Jabatan Kerja Konstruksi
Jabatan Kerja Konstruksi adalah posisi atau fungsi spesifik yang diemban oleh tenaga kerja konstruksi dalam penyelenggaraan proyek, yang masing-masing memiliki Standar Kompetensi Kerja Nasional Indonesia (SKKNI) tersendiri. Jabatan kerja ini diklasifikasikan berdasarkan bidang keahlian seperti sipil, arsitektur, mekanikal, elektrikal, dan tata lingkungan. Nomenklatur jabatan kerja ini menentukan batasan wewenang dan tanggung jawab teknis seorang personel di lokasi proyek.
Pengaturan jabatan kerja ini diatur dalam Keputusan Menteri PUPR Nomor 1091/KPTS/M/2022. Regulasi ini menyederhanakan ratusan jabatan kerja lama ke dalam klasifikasi yang lebih terstruktur sesuai dengan kebutuhan industri modern. Setiap jabatan kerja harus memiliki SKK yang linear dengan fungsi yang dijalankan. Misalnya, seorang yang menjabat sebagai Manajer Lapangan Jalan harus memiliki SKK yang spesifik pada sub-klasifikasi jalan guna menjamin kualitas teknis sesuai standar yang ditetapkan oleh kementerian.
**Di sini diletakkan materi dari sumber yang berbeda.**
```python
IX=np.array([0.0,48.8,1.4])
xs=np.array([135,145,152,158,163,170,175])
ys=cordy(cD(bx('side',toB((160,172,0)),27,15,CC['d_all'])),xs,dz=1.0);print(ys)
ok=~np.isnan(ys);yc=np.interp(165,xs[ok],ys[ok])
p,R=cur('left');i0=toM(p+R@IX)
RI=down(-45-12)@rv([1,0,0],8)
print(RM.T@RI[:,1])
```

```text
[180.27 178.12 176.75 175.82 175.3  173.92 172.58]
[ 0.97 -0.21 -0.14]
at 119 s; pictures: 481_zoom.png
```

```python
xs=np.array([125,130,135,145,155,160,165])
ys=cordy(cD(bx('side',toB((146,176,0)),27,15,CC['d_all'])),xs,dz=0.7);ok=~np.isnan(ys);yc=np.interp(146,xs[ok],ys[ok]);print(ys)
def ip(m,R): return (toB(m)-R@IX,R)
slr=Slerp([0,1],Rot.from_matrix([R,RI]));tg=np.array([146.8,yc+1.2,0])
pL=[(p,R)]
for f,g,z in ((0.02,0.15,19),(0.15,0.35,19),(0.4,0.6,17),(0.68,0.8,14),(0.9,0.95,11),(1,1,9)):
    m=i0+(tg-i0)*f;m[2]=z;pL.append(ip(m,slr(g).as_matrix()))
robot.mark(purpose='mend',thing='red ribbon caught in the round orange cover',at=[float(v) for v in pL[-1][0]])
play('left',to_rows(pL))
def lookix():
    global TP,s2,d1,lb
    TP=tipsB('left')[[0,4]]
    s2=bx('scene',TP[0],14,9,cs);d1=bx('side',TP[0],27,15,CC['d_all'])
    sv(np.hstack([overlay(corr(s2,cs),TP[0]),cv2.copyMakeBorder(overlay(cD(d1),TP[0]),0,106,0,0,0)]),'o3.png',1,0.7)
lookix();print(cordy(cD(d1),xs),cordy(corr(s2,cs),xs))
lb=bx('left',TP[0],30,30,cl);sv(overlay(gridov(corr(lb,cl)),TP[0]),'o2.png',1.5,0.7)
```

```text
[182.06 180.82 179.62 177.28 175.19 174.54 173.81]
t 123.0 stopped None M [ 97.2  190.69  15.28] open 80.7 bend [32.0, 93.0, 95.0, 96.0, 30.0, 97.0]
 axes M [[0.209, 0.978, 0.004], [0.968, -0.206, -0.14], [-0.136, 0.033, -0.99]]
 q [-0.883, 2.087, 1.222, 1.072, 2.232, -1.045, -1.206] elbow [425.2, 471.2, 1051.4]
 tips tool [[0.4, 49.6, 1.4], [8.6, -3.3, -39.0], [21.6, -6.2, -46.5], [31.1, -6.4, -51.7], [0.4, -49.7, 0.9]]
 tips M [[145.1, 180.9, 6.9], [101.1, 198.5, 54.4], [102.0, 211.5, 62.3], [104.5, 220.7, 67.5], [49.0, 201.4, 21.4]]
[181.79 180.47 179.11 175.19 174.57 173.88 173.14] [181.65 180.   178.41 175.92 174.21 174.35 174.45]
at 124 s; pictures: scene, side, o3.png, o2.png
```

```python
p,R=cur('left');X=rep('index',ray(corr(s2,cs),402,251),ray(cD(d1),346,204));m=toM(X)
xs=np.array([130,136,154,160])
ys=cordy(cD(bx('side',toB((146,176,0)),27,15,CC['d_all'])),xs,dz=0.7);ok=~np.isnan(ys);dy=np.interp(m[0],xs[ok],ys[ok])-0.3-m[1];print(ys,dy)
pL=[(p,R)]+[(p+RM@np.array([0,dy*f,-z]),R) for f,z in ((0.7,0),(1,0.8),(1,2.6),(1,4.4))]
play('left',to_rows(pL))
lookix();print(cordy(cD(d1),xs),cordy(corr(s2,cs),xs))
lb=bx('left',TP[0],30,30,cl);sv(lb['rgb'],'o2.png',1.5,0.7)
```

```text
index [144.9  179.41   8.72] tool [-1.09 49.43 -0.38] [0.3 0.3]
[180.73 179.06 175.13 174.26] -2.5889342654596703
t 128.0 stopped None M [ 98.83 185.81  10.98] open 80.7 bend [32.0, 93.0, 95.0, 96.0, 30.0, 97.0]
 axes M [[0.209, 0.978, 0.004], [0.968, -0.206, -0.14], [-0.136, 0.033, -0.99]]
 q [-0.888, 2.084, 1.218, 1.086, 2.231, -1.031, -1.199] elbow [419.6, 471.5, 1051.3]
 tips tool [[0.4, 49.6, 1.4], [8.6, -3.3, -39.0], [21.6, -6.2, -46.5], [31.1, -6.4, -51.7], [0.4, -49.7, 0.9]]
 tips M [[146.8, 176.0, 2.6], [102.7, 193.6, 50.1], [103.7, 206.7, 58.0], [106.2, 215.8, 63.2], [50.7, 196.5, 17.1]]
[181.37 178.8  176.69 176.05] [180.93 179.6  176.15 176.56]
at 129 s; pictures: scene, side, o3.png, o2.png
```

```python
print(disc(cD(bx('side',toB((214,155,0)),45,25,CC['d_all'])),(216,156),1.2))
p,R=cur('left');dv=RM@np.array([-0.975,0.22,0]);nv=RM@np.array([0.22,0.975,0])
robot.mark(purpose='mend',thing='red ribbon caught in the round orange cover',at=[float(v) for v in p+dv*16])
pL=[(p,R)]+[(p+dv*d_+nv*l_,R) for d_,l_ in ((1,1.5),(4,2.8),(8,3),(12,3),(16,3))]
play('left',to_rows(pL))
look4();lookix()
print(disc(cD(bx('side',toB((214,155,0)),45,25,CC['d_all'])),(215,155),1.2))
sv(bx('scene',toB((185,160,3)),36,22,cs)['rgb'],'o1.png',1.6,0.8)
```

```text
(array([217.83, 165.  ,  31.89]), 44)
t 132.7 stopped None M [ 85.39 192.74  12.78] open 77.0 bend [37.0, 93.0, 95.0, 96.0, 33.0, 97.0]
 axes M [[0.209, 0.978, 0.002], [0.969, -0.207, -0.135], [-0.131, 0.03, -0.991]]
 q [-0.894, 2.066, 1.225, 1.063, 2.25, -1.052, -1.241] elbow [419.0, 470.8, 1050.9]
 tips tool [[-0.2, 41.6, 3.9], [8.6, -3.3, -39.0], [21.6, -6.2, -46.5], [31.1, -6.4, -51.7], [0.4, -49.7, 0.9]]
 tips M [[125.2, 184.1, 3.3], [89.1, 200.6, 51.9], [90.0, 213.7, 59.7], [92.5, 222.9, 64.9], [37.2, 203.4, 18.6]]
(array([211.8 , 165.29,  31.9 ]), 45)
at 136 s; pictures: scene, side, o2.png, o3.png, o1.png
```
Bagi departemen HRD di perusahaan konstruksi, pemetaan jabatan kerja sangat krusial dalam menyusun struktur organisasi proyek. Kesalahan dalam menempatkan personel pada jabatan kerja yang tidak sesuai dengan sertifikatnya dapat berakibat pada penolakan dokumen penawaran tender atau teguran dari pengawas proyek. Konsultan menyarankan agar badan usaha rutin melakukan audit internal terhadap linearitas ijazah, pengalaman, dan SKK yang dimiliki oleh staf teknis mereka agar selalu siap menghadapi persyaratan kualifikasi personel inti pada paket pengerjaan yang beragam.